FIG. 10 is a fourth cross-sectional view explaining the method for manufacturing the semiconductor device according to the conventional example.

FIG. 11 is a fifth cross-sectional view illustrating the method for manufacturing the semiconductor device according to the conventional example.

FIG. 12 is a sixth cross-sectional view illustrating the method for manufacturing the semiconductor device according to the conventional example.
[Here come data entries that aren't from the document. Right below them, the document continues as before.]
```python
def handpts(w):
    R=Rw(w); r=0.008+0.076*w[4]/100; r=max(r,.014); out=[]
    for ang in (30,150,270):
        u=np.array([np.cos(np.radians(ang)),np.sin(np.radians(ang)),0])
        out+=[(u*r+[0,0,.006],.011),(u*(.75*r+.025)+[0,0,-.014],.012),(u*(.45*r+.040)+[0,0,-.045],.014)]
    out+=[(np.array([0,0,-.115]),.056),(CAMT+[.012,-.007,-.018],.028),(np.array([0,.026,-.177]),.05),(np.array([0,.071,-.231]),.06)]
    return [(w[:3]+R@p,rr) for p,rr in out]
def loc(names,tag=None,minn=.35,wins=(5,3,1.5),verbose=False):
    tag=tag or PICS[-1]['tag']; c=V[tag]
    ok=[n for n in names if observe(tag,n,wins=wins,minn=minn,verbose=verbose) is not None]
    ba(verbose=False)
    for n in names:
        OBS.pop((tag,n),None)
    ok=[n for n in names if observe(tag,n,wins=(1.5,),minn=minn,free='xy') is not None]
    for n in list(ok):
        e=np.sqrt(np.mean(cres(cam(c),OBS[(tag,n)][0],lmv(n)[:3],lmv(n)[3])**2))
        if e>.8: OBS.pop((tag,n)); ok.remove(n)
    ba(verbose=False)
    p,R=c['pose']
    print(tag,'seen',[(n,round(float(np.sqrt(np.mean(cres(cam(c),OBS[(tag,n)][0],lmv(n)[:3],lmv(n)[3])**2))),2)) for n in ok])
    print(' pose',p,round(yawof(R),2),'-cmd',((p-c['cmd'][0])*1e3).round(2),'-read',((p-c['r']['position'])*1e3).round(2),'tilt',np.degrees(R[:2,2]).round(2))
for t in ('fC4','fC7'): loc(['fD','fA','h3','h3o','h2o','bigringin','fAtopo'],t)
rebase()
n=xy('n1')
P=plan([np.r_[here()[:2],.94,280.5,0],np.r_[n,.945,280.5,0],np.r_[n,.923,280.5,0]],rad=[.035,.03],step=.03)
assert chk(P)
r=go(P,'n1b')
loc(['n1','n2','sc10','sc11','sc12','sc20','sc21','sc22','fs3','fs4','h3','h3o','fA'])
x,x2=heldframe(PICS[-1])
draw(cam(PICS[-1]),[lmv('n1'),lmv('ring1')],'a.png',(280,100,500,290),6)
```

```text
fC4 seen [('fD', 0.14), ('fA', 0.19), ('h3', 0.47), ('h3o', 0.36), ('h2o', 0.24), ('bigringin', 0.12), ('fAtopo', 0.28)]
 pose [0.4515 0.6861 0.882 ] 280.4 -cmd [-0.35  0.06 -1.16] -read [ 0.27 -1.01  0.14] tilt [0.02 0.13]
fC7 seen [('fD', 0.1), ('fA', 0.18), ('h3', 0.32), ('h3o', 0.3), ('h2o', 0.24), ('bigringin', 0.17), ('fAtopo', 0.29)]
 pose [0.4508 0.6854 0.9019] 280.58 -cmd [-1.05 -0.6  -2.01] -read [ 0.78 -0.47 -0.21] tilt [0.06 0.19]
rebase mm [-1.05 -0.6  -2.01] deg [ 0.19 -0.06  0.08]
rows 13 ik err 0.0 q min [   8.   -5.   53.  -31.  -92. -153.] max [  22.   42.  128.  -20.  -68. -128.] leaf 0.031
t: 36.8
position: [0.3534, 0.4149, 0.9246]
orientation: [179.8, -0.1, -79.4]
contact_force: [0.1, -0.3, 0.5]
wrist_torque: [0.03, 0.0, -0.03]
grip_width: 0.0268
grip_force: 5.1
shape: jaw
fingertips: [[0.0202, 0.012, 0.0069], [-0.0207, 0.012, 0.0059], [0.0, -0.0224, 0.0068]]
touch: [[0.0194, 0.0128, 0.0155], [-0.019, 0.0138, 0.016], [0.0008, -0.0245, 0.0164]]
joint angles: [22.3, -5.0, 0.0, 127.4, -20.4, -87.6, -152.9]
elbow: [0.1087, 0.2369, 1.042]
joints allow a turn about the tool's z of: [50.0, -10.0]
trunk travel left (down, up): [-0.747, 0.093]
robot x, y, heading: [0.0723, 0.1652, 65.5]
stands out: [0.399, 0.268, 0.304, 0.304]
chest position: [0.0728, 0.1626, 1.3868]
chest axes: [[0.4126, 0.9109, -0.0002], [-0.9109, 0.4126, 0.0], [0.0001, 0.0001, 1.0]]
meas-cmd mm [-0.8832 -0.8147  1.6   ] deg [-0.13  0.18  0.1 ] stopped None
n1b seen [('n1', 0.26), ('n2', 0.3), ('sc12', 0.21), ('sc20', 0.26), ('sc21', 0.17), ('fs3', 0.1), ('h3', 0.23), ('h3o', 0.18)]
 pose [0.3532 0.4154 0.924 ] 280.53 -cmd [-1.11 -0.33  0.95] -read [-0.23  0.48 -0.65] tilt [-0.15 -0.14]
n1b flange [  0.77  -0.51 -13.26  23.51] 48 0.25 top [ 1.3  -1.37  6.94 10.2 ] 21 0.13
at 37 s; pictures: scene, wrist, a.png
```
─────────────────────────────────────────────────── ─── Continuation of the front page (51) Int.Cl. ⁶ Identification code Internal reference number FI Technical indication location H01L 29/78 301 S (72) Inventor Yuji Tsukada 2-5-5 Keihanhondori, Moriguchi-shi, Osaka Sanyo Electric Co., Ltd.

Claims (2)

[Claims] 1. A normal voltage MOS transistor having a high concentration source / drain layer 29 and a thin gate oxide film 22, a low concentration drain layer 27, a high concentration source / drain layer 30, and a thick gate oxide film 22. High breakdown voltage MO
In a method of manufacturing a semiconductor device in which an S transistor is formed on the same semiconductor substrate 21, a selective oxide film 22 is formed on a semiconductor substrate 21 of one conductivity type, and a substrate other than a region where the selective oxide film 22 is formed is formed. 21
A step of forming a thick gate oxide film 23 on the upper surface, a step of removing the thick gate oxide film 22 on the normal breakdown voltage MOS transistor forming region, and a step of forming a thin gate oxide film 24 on the area where the thick gate oxide film 22 is removed. And a step of applying a gate electrode material to one surface of the substrate 21 and dry etching the gate electrode material using the photoresist 25 as a mask.
B, and then dry-etching the thick gate oxide film 22 using the photoresist 25 and the gate electrodes 26A and 26B as a mask until the film thickness becomes approximately 300 Å or less, and one side of the gate electrode 26A. A step of forming a low-concentration drain layer 28 by ion-implanting a first reverse-conductivity-type impurity, and a step of forming a low-concentration drain layer 28 by ion-implanting a second reverse-conductivity-type impurity. The drain layers 30 and 31 and the high concentration source / drain layers 32 and 33 of the high breakdown voltage MOS transistor are formed, and the high concentration drain layer 33 of the high breakdown voltage MOS transistor is formed.
And a step of forming the semiconductor device at a position offset from the gate electrode 26A. 2. The method for manufacturing a semiconductor device according to claim 1, wherein the first opposite conductivity type impurity is phosphorus, and the second opposite conductivity type impurity is arsenic.